Mechanical property characterization:
in order to test the mechanical strength and ionic conductivity of the polymer solid electrolyte membrane, the mixed solution is directly coated on a glass plate, and then the glass plate is transferred to a vacuum oven with the temperature of 70-100 ℃ for solidification, so that the polymer solid electrolyte membrane is obtained.
According to GB1040-92 plastic tensile property test method, performing tensile force test under the condition of 10mm/min, wherein the test temperatures are respectively 30 ℃ and 60 ℃, each sample is repeatedly tested for 5 times, and the average value of the three middle values is taken; testing the AC internal resistance of the pressed solid electrolyte at 30 ℃ by adopting a double-probe method, wherein the frequency range is 1-106HZ and alternating current impedance directly reflect the lithium ion transmission resistivity, and in order to reduce measurement errors, gold is sprayed on the bottom and the top of a sample before testing.
(II) battery performance characterization:
the 2035 button solid-state battery obtained in each of examples 1 to 3 and 1 to 5 was subjected to charge/discharge cycles at a rate of 0.1C at a temperature of 30 ℃ in a voltage range of 2.8 to 4.2V, and the test was stopped when the battery short-circuited at the time of termination of the life (at a voltage drop rate exceeding 5 mV/S).

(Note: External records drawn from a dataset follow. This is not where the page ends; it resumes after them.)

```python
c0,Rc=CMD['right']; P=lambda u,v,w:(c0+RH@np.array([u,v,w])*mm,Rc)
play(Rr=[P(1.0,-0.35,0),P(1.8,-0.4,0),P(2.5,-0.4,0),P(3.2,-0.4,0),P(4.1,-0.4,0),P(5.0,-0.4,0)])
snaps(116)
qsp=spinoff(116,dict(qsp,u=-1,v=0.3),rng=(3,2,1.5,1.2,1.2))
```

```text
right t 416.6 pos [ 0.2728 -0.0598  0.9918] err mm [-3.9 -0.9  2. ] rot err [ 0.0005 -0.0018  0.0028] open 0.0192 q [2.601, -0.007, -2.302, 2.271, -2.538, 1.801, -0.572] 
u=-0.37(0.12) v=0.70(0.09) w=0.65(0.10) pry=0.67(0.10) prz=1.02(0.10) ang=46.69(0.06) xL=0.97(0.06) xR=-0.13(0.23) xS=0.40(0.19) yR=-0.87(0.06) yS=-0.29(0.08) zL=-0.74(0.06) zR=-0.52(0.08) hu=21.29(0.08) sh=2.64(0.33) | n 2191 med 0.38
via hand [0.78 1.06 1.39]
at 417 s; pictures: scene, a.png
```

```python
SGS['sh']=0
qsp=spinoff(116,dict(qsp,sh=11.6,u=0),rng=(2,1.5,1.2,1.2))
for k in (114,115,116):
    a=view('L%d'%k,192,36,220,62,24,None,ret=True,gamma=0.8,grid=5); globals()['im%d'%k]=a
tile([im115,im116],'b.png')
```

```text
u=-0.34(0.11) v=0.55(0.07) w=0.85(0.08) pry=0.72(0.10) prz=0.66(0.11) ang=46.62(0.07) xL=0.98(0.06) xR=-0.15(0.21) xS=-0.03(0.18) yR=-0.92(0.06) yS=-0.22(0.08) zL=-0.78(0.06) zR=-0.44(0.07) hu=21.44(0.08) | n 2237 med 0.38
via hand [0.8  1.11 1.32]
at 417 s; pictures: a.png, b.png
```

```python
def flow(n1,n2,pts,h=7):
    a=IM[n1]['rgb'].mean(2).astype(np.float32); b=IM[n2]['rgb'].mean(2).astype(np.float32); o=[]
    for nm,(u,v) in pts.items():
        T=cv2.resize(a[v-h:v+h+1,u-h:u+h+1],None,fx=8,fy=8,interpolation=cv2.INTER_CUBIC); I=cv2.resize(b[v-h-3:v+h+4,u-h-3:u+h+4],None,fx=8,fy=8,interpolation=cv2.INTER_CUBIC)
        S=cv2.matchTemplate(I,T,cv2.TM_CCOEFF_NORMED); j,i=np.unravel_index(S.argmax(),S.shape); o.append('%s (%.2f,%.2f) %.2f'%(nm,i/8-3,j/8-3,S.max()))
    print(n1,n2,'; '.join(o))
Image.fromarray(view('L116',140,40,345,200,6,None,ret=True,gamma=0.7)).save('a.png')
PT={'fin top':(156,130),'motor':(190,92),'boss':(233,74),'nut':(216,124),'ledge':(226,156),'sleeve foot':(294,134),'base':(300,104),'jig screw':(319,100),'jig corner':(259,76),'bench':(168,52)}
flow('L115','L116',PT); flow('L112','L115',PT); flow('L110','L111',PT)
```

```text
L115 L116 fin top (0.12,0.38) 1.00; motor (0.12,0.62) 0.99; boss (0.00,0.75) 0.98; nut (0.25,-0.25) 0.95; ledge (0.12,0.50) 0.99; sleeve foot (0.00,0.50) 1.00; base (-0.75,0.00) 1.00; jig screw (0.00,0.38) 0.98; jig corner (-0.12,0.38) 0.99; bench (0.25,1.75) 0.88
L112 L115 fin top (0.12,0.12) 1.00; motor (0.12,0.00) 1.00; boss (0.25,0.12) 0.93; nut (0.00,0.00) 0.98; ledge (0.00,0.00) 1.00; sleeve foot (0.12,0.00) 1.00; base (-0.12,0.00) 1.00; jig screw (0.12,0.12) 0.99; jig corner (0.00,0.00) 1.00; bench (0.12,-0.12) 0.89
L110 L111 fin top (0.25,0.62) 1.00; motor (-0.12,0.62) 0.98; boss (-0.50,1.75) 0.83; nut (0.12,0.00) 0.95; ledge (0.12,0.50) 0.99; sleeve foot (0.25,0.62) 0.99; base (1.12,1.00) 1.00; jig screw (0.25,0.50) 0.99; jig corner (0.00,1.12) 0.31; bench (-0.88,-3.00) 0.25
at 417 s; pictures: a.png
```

TABLE 1 mechanical Property test results of the Polymer composite solid electrolyte films of examples 1 to 5 and comparative examples 1 to 3
TABLE 2 results of cell performance test for examples 1-5 and comparative examples 1-3
As can be seen from table 1: the method provided by the invention can obviously improve the mechanical strength and electrochemical performance of the PEO-based polymer solid electrolyte, and the bicontinuous crosslinking treatment can effectively improve the mechanical strength of an electrolyte membrane and inhibit the crystallinity of PEO; the added ionic liquid has excellent compatibility with a PEO matrix, enhances the dissociation tendency of lithium ions, improves the distribution uniformity of the high-conductivity SN filler, obviously improves the ionic conductivity of the electrolyte and has no obvious negative effect on the mechanical strength; the uncured solid electrolyte is adopted, so that the compatibility with the interface of the pole piece is enhanced, the internal resistance of interface ion transmission is further reduced, and the cycle life of the solid battery is greatly prolonged.
The above description is only a preferred embodiment of the present invention, and is not intended to limit the present invention in any way, and other variations and modifications may be made without departing from the spirit of the invention as set forth in the claims.